然而,遼軍騎兵為求輕捷,人馬多著軟甲,在箭戰中便吃了虧些。漢軍多披重甲,女真騎兵在鐵甲之外還披著厚氈衫,帶鐵面的頭盔只露出兩個眼睛,若非遼軍箭矢恰好射中縫隙,便極難將穿透。好些女真騎兵被射得彷彿刺蝟似的,卻仍然能夠且戰且退。
耶律燕山暗暗鬆了口氣,看來所料不差,漢軍雖然聯合了金賊,但兵力還是不足,偷襲尚可,卻不敢戀戰,只要能拖住一時,便能圍而殲之,叫它偷雞不成蝕把米。想到此處,耶律燕山的眼神微凜,沉聲道:「這些耗子要逃,全軍壓上去,不要放跑了!」雙腿催馬,不顧前陣還是箭矢橫飛,親自帶領著部將親兵向前。

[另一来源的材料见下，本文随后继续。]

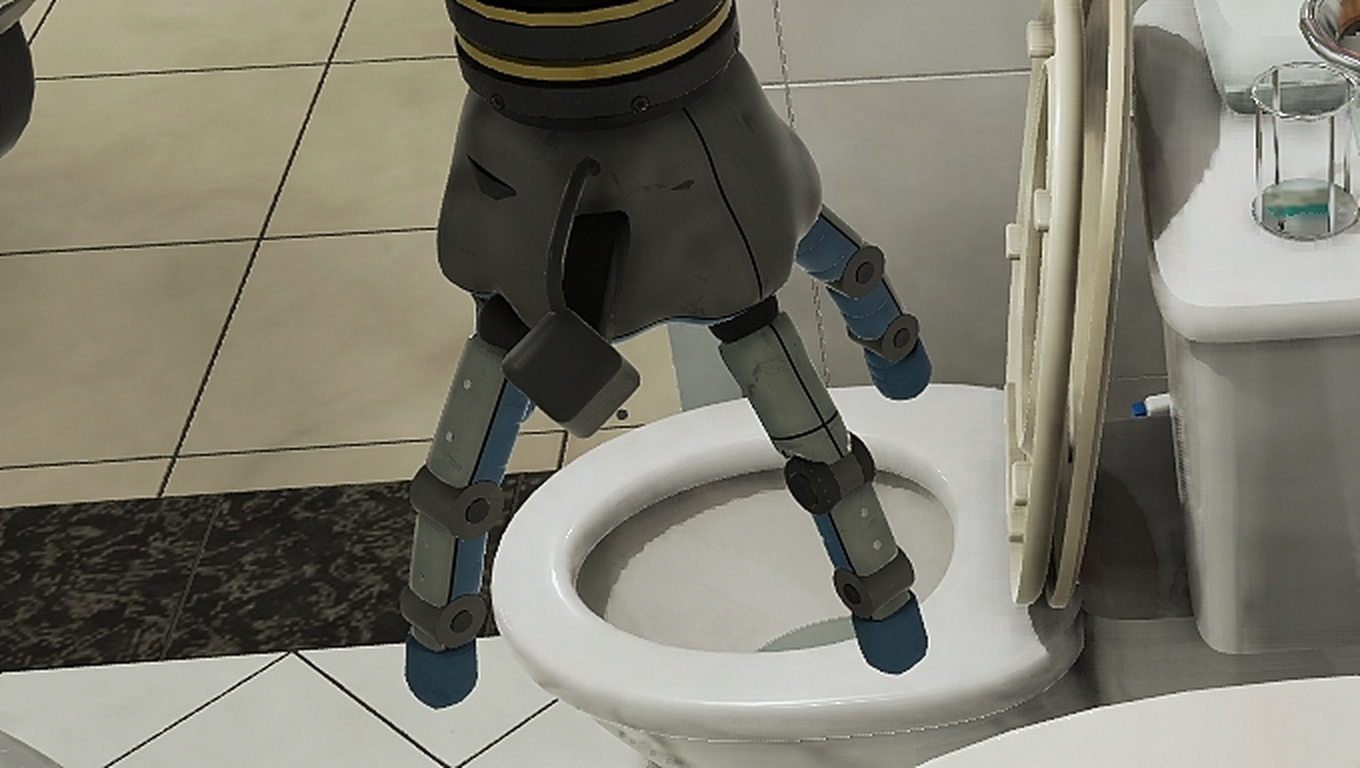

就在百餘步外,高伯龍見耶律燕山不但不退,反而逼上前來,嘴角浮現一絲冷笑,沉聲令道:「取射雁弩,對準了遼狗的主將!聽我號令——」他身邊數十親兵紛紛從解開背囊,取出了早已張好弓弦的強弩和箭矢。高伯龍自己也接過親兵遞上的弩矢。他捏碎了鋒矢上的臘封,毒孔露了出來,將毒箭放入弩倉,對準了帥旗下的遼國大將。
這射雁弩乃是夏國騎軍制式的強弩,雖然形制沒有步軍踏張弩長大,但威力卻並不遜色多少,使用特製的箭矢,射程長達兩百多步。趙德來到遼東後,又參照女真毒箭加以改造,在鋒矢前端鑽了蜂針孔,戰前吸入特製的毒液,用蠟封好,戰時去掉蠟封。當箭矢射中目標後驟然停止,毒液將在慣性下猛然由蜂針孔流出。
對面遼軍射來的箭如雨下,箭矢落在鐵盔上辟啪作響,高伯龍面沉似鐵,將弩矢對準了遼國帥旗,大聲喝道:「放箭!」扣動了弩機,鐵脊弩箭「嗖」的一聲射了出去。與此同時,周圍親兵也射出了數十支弩箭。
適才女真兵只有七八十步的箭矢,讓大多數遼軍都放鬆了警惕,就連都統耶律燕山身前,親兵也沒有為他豎起擋箭的鐵盾。眼看弩箭如同一窩蜂般直奔帥旗而來,眾多遼軍兵將紛紛大將失色,有的喊道「小心!」有的擋在耶律燕山身前。然而,說時遲,那時快,就在一瞬間功夫,數十支弩箭已經射到,隨著辟辟啪啪的聲響,十幾名遼國兵將中箭落馬,竟是中了毒箭當場殞命。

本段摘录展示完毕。